Meliodas would not risk his cash or his chance at redemption with Elizabeth.
He sets his alarm, changes into some clean clothes and repacks his work shirt into his backpack before dumping his clothing into the remaining drawers. He semi-sorts it, but in the end, it's just a mass of loose wrinkled clothing. With his backpack angled for an easy grab, he lays on his mattress and loops the blankets around himself, arms stretch over his head as he thinks of the last time he saw Elizabeth.
She'd been crying. Her eyes were like pools they were so clear and he remembers how beautiful they were. 'It's a shame they only sparkled so much from her sorrow'. He thinks as he forces his eyes closed to welcome sleep. It doesn't come, Elizabeth's swirling child eyes leak round tears as she moves her hands to him, trying to tell him something. He'd taken something of hers, her notepad, the papers had been shaped like an ice cream cone... Why had he done it?

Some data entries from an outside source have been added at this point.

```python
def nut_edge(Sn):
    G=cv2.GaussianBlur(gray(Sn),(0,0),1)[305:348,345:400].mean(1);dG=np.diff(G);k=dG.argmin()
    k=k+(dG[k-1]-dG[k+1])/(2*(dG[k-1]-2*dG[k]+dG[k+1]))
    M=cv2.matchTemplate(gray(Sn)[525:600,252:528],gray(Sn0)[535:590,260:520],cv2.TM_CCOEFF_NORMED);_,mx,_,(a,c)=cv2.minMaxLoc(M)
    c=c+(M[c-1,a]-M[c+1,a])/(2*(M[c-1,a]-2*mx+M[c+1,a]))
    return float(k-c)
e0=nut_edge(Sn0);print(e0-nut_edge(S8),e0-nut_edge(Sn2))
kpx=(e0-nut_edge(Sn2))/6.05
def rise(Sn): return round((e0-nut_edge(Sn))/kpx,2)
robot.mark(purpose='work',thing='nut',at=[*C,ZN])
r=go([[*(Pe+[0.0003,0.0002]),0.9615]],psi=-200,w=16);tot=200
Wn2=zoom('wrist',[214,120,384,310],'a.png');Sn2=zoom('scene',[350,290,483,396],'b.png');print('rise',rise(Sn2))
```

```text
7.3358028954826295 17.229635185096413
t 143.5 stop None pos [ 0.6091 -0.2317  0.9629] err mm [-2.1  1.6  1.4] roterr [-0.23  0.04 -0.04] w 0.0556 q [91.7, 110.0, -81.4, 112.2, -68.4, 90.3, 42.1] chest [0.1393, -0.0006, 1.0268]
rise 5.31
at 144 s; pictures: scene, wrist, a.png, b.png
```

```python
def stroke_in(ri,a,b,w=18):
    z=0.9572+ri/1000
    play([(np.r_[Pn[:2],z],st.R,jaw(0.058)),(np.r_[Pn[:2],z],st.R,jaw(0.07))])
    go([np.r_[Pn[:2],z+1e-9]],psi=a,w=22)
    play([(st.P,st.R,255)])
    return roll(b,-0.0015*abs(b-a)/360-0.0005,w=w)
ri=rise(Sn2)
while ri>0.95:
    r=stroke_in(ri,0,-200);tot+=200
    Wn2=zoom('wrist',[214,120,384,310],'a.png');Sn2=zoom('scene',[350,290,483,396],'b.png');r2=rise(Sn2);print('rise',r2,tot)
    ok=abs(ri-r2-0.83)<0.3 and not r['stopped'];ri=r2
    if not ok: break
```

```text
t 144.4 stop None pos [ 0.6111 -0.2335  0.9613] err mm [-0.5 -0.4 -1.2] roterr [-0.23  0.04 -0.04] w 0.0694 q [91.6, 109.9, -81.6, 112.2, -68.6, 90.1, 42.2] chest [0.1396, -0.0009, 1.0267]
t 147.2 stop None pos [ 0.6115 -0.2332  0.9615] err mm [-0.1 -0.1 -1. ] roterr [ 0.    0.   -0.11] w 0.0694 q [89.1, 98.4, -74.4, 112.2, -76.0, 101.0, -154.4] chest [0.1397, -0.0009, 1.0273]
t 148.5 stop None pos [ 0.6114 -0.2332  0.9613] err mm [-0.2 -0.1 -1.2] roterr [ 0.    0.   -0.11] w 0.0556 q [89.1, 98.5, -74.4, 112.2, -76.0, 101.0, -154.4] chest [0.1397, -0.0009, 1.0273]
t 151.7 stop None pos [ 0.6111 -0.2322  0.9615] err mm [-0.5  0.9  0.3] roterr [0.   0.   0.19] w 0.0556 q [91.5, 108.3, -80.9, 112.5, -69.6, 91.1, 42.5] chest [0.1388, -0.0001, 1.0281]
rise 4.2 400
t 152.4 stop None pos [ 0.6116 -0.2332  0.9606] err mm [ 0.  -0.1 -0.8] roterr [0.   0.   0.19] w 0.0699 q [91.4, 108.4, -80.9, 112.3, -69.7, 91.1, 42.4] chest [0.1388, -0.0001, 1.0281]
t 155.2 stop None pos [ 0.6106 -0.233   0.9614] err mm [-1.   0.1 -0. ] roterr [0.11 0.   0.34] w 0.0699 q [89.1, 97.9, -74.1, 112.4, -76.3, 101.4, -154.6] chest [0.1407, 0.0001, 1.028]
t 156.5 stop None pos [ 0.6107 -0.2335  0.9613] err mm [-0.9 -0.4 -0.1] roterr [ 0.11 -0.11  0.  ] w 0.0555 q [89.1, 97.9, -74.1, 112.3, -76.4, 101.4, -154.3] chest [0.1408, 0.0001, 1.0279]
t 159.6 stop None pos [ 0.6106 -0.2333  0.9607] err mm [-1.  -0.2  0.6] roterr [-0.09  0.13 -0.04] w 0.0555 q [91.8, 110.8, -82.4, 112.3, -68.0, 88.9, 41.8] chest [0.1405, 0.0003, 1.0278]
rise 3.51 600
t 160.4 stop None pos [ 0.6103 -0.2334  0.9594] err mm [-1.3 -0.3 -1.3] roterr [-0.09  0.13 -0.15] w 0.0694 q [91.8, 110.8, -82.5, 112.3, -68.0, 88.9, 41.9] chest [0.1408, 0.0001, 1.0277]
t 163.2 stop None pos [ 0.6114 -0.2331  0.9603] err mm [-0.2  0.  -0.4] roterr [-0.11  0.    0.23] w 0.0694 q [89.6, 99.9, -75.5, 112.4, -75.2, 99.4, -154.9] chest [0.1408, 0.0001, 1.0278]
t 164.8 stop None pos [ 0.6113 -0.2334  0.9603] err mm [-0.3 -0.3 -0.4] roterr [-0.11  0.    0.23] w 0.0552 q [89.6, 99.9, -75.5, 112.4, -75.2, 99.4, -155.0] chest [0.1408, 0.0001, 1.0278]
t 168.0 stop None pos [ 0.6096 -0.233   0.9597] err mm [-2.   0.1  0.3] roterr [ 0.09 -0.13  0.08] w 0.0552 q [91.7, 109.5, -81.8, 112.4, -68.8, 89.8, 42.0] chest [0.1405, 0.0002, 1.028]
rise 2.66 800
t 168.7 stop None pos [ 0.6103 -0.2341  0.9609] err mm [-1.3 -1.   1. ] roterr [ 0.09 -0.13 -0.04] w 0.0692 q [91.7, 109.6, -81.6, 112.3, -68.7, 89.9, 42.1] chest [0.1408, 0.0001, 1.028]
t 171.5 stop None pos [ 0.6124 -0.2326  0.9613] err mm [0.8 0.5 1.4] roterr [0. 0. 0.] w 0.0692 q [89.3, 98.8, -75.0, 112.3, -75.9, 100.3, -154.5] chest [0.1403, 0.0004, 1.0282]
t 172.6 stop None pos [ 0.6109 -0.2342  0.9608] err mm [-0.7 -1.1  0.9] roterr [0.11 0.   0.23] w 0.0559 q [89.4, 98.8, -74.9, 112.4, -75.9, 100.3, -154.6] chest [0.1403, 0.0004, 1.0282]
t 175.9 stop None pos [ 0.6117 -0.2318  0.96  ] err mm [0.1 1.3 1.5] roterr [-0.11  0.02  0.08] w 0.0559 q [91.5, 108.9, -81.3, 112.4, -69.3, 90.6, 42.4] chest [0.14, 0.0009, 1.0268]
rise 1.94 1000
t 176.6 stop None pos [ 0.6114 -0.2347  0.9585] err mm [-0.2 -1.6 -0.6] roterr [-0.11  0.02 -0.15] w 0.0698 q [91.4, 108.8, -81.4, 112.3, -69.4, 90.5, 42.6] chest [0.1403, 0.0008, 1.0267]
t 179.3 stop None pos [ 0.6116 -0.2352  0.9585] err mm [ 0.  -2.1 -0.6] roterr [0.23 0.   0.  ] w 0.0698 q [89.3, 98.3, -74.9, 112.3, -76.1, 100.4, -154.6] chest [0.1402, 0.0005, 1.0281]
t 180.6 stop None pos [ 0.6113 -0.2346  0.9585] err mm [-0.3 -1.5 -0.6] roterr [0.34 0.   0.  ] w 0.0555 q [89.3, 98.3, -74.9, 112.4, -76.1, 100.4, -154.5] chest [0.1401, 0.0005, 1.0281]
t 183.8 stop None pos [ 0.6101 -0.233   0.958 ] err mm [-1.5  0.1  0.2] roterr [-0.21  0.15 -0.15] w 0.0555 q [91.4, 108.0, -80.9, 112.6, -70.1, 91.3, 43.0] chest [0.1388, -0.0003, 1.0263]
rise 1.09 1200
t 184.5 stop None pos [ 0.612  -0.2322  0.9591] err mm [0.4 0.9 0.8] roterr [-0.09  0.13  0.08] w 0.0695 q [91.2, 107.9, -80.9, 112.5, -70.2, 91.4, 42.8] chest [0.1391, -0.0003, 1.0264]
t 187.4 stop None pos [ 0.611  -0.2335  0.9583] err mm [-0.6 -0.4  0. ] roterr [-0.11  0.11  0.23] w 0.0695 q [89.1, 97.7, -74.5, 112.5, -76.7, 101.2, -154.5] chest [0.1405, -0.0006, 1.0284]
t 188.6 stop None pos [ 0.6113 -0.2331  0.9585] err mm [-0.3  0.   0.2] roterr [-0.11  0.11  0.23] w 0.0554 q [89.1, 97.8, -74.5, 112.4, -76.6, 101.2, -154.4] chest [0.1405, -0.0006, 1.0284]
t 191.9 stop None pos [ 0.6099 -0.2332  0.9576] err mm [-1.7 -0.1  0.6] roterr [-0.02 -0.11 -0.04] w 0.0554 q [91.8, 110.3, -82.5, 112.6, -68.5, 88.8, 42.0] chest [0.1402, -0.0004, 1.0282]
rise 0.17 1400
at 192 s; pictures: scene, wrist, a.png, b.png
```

Meliodas smacks at his own face, busting open the scab on his lip, and he sucks on the blood as he angrily flops to his stomach. He whispers into the dark, "I'll protect her this time. If it cost me my useless life, I'll give it." Because the boy knows the pain he's caused. He spread his misery, but now that he's looking at himself, now that he sees who he truly is, the boy does not want to go back to who he used to be. He has finally been shown better, he wants to be better, so he will try.
He will face his list, he will confess his crimes and his forgiveness will be in the hands of those he's wronged. 'Fitting', he thinks as the thoughts help calm him into a semi-peaceful rest.
X X X
Days pass. The boy does his work, he takes notes and tries his hand at organization. Mr. Hawk accepts his permission form and the waiting is brutal for Meliodas. Like watching a slow-motion car crash but he does not feel like a driver, he feels as if he is standing between the two cars about to impact around him. Over the course of the days, his sleep is restless, his nails were bitten to the quick and his leg bounces worse than ever.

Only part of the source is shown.